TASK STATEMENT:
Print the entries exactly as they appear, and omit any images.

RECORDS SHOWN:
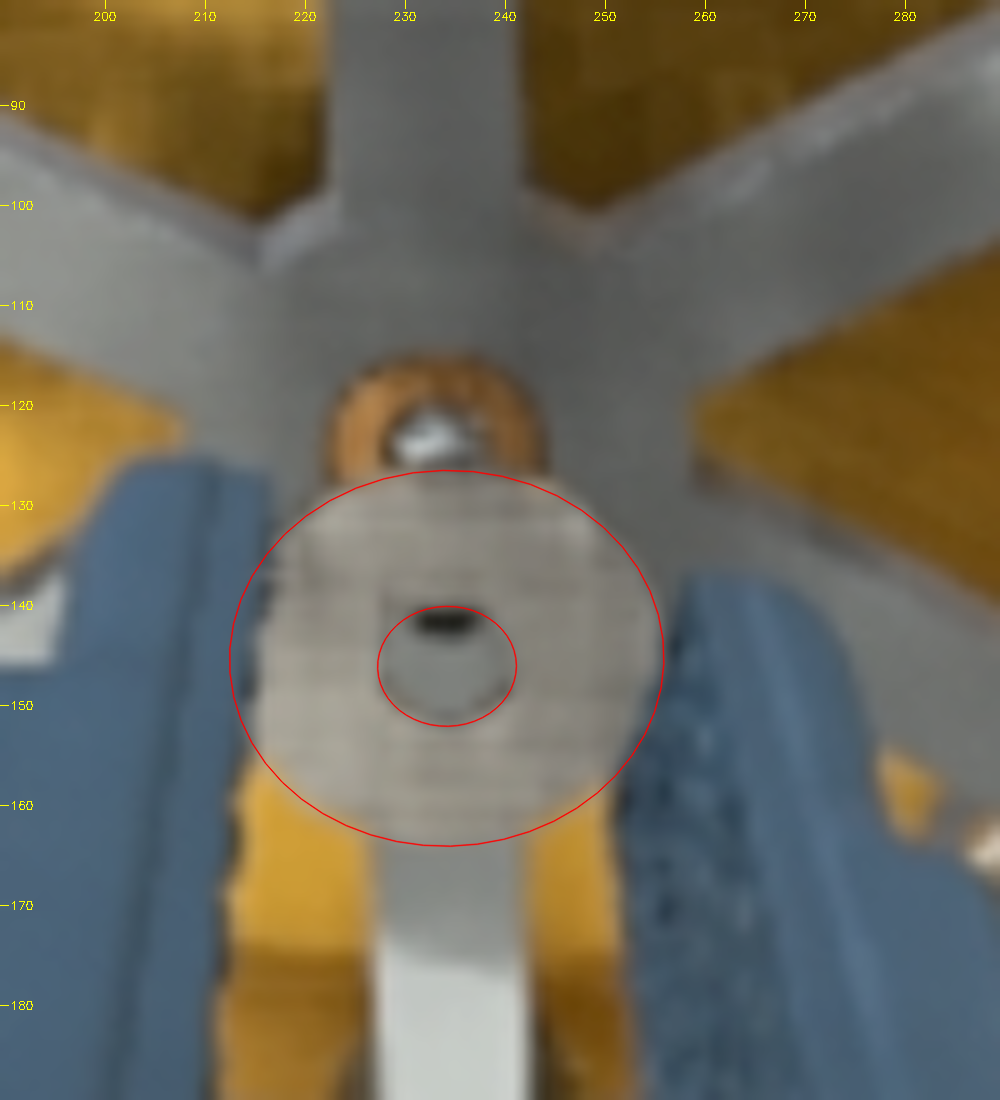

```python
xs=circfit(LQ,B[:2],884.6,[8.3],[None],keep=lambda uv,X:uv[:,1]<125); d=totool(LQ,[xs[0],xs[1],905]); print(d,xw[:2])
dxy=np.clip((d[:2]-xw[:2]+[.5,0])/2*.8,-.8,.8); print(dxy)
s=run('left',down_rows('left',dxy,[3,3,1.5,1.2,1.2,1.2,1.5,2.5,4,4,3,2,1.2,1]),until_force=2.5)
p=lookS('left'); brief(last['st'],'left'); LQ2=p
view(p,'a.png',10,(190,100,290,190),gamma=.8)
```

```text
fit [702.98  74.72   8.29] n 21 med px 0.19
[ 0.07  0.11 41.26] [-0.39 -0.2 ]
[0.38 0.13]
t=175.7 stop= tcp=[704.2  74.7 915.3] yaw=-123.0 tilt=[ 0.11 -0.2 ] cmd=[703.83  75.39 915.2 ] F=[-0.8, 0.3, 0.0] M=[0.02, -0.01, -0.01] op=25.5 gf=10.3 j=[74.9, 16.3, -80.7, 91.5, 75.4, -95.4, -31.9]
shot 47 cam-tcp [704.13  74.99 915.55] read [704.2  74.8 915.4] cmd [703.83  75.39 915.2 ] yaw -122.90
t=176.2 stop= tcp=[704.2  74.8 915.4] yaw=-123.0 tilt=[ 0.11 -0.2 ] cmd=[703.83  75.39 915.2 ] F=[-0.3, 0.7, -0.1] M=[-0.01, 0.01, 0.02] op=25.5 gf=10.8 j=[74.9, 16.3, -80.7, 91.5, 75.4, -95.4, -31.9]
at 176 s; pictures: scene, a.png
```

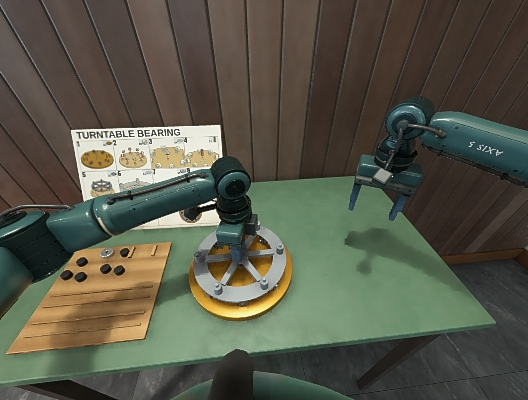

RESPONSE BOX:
```python
xs=circfit(LQ,B[:2],884.6,[8.3],[None],keep=lambda uv,X:uv[:,1]<125); d=totool(LQ,[xs[0],xs[1],905]); print(d,xw[:2])
dxy=np.clip((d[:2]-xw[:2]+[.5,0])/2*.8,-.8,.8); print(dxy)
s=run('left',down_rows('left',dxy,[3,3,1.5,1.2,1.2,1.2,1.5,2.5,4,4,3,2,1.2,1]),until_force=2.5)
p=lookS('left'); brief(last['st'],'left'); LQ2=p
view(p,'a.png',10,(190,100,290,190),gamma=.8)
```

```text
fit [702.98  74.72   8.29] n 21 med px 0.19
[ 0.07  0.11 41.26] [-0.39 -0.2 ]
[0.38 0.13]
t=175.7 stop= tcp=[704.2  74.7 915.3] yaw=-123.0 tilt=[ 0.11 -0.2 ] cmd=[703.83  75.39 915.2 ] F=[-0.8, 0.3, 0.0] M=[0.02, -0.01, -0.01] op=25.5 gf=10.3 j=[74.9, 16.3, -80.7, 91.5, 75.4, -95.4, -31.9]
shot 47 cam-tcp [704.13  74.99 915.55] read [704.2  74.8 915.4] cmd [703.83  75.39 915.2 ] yaw -122.90
t=176.2 stop= tcp=[704.2  74.8 915.4] yaw=-123.0 tilt=[ 0.11 -0.2 ] cmd=[703.83  75.39 915.2 ] F=[-0.3, 0.7, -0.1] M=[-0.01, 0.01, 0.02] op=25.5 gf=10.8 j=[74.9, 16.3, -80.7, 91.5, 75.4, -95.4, -31.9]
at 176 s; pictures: scene, a.png
```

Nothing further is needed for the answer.